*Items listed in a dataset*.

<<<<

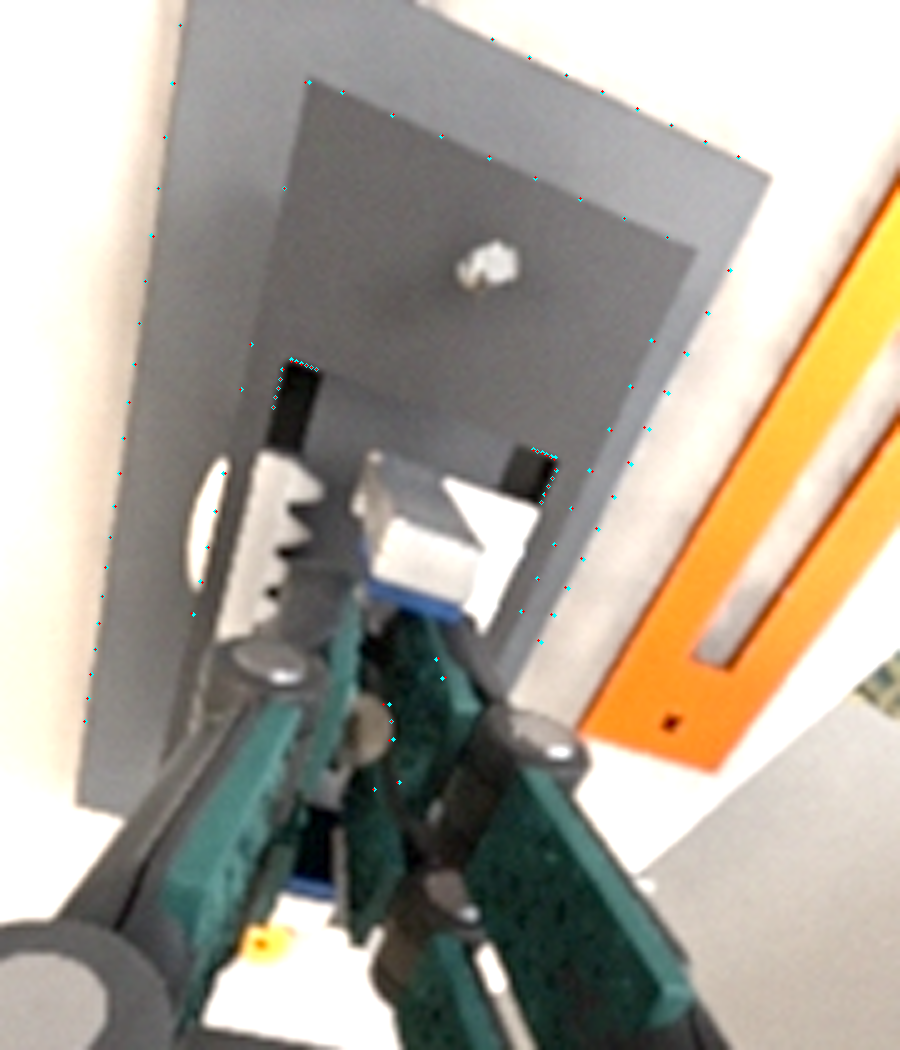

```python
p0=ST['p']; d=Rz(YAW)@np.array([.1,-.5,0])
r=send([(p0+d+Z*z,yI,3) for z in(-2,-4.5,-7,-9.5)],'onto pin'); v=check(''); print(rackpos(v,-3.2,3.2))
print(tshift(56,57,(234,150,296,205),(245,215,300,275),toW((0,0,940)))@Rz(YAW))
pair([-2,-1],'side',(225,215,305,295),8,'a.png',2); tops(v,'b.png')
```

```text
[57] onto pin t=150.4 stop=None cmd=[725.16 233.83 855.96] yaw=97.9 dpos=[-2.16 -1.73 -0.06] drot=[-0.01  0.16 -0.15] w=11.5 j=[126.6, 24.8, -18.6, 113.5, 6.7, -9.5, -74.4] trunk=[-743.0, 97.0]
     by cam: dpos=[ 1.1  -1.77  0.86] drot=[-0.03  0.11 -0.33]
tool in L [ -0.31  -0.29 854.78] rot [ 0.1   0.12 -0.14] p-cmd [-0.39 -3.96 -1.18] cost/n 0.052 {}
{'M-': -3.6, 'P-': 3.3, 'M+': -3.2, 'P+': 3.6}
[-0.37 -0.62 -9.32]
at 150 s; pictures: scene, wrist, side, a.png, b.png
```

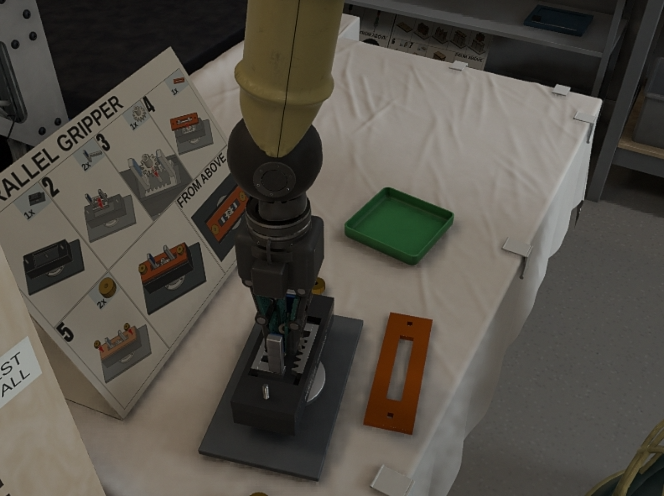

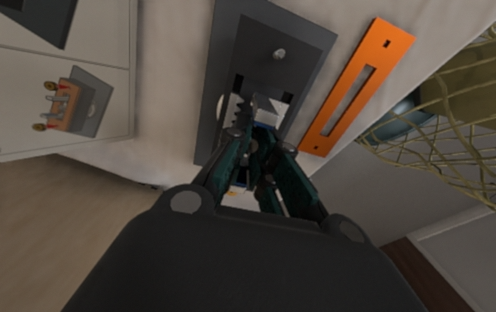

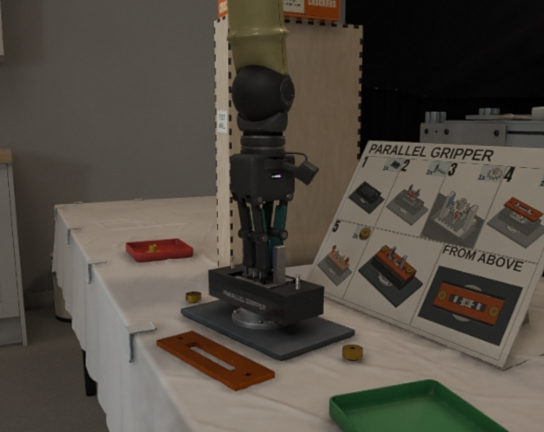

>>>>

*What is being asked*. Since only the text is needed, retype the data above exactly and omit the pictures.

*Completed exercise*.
```python
p0=ST['p']; d=Rz(YAW)@np.array([.1,-.5,0])
r=send([(p0+d+Z*z,yI,3) for z in(-2,-4.5,-7,-9.5)],'onto pin'); v=check(''); print(rackpos(v,-3.2,3.2))
print(tshift(56,57,(234,150,296,205),(245,215,300,275),toW((0,0,940)))@Rz(YAW))
pair([-2,-1],'side',(225,215,305,295),8,'a.png',2); tops(v,'b.png')
```

```text
[57] onto pin t=150.4 stop=None cmd=[725.16 233.83 855.96] yaw=97.9 dpos=[-2.16 -1.73 -0.06] drot=[-0.01  0.16 -0.15] w=11.5 j=[126.6, 24.8, -18.6, 113.5, 6.7, -9.5, -74.4] trunk=[-743.0, 97.0]
     by cam: dpos=[ 1.1  -1.77  0.86] drot=[-0.03  0.11 -0.33]
tool in L [ -0.31  -0.29 854.78] rot [ 0.1   0.12 -0.14] p-cmd [-0.39 -3.96 -1.18] cost/n 0.052 {}
{'M-': -3.6, 'P-': 3.3, 'M+': -3.2, 'P+': 3.6}
[-0.37 -0.62 -9.32]
at 150 s; pictures: scene, wrist, side, a.png, b.png
```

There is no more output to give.